В тот же миг всё переменилось.
– Ах, он сказал, что ты умен? – отозвалась мама. – Приятно слышать, ведь он такой талантливый человек.
– Так и сказал? – подхватил отец. – Я отнюдь не отрицаю его литературного значения, все им восхищаются, обидно только, что он ведет такой неприглядный образ жизни, вот и папаша Норпуа на это намекал, – добавил он, не замечая, что перед могуществом магических слов, которые я только что произнес, мгновенно померкли и безнравственность Берготта, и все его заблуждения.

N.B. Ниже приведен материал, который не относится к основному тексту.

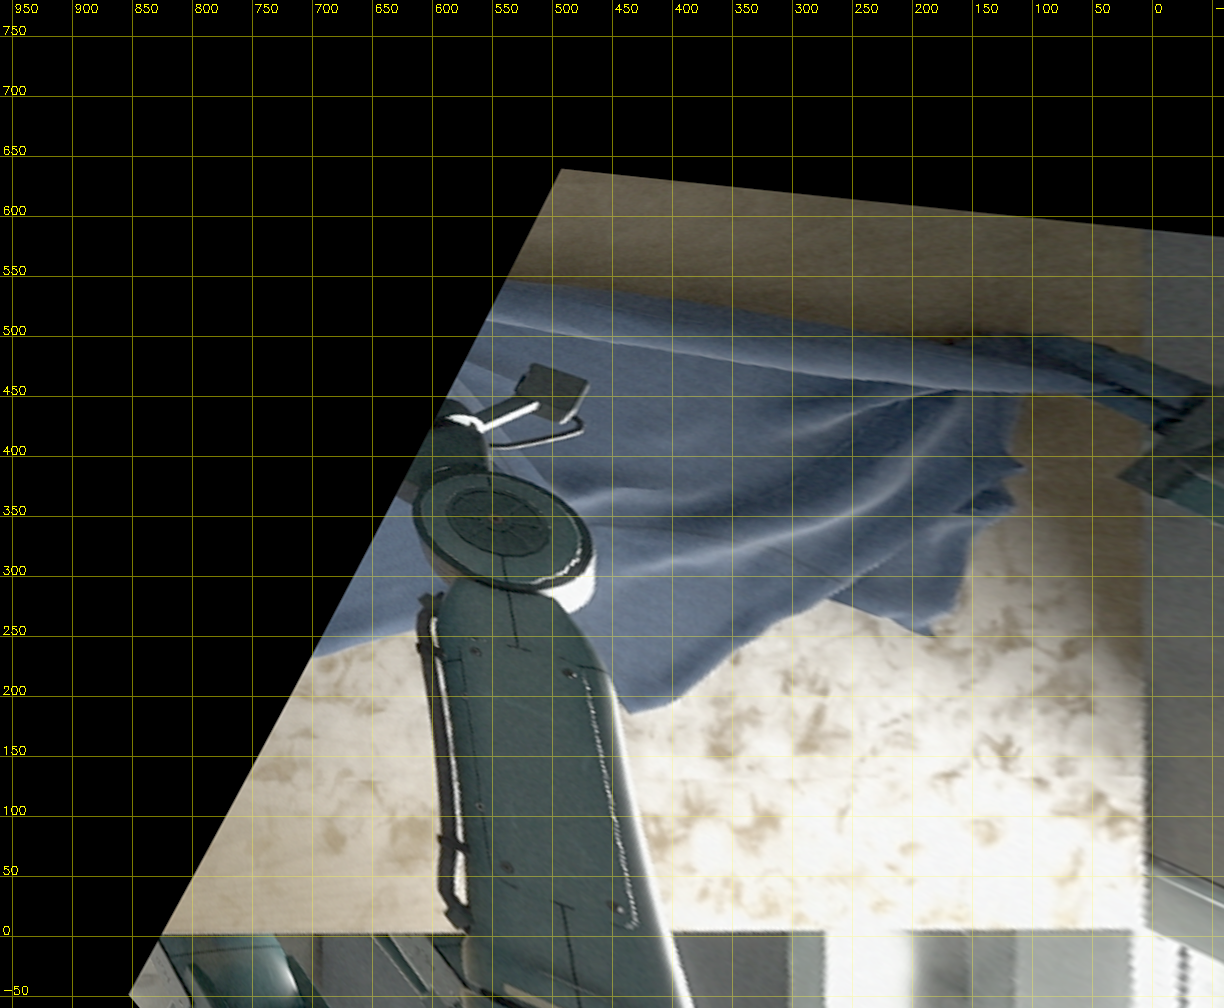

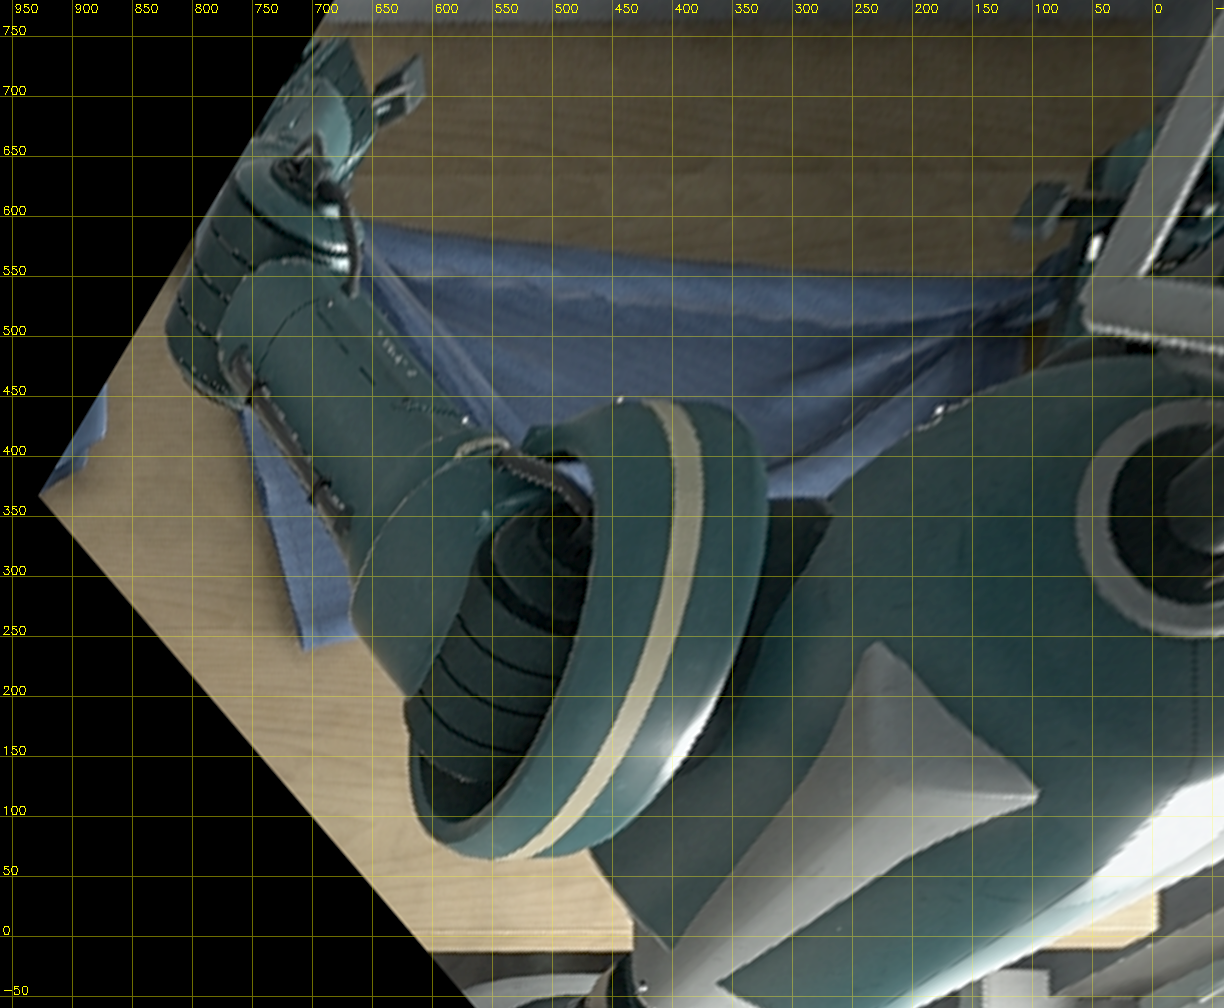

– Погоди, дорогой, – перебила мама, – может, это еще и неправда. Мало ли что люди говорят. И потом, господин де Норпуа, конечно, очень мил, но он не всегда благожелателен, особенно к людям не его круга.
– Это правда, я и сам замечал, – согласился отец.
– И потом, Берготту многое простится за то, что ему понравился мой мальчик, – подхватила мама, погладив меня по голове и устремив на меня долгий мечтательный взгляд.
Впрочем, не дожидаясь окончательного приговора Берготту, мама и раньше говорила мне, что, когда у меня будут гости, я могу пригласить и Жильберту. Но я не смел это сделать по двум причинам. Во-первых, у Жильберты всегда подавали только чай. Дома же у нас, наоборот, по маминому настоянию кроме чая всегда бывал и шоколад. Я боялся, что Жильберта решит, что это пóшло, и проникнется к нам презрением. Другая причина заключалась в трудности протокольного характера, которую я не в силах был преодолеть. Когда я приходил к г-же Сванн, она спрашивала:
– Как поживает ваша матушка?
Я несколько раз пытался разведать, задаст ли мама этот вопрос Жильберте, когда она придет к нам в гости – этот момент казался мне важней, чем обращение «Монсеньор» при дворе Людовика XIV. Но мама ничего не хотела слышать.
– Нет-нет, ведь я незнакома с госпожой Сванн.
– Но она с тобой тоже незнакома.
– Послушай, мы не обязаны всё делать одинаково. Я обласкаю Жильберту как-нибудь по-другому, найду другие слова.
Но я сомневался и предпочитал не приглашать Жильберту.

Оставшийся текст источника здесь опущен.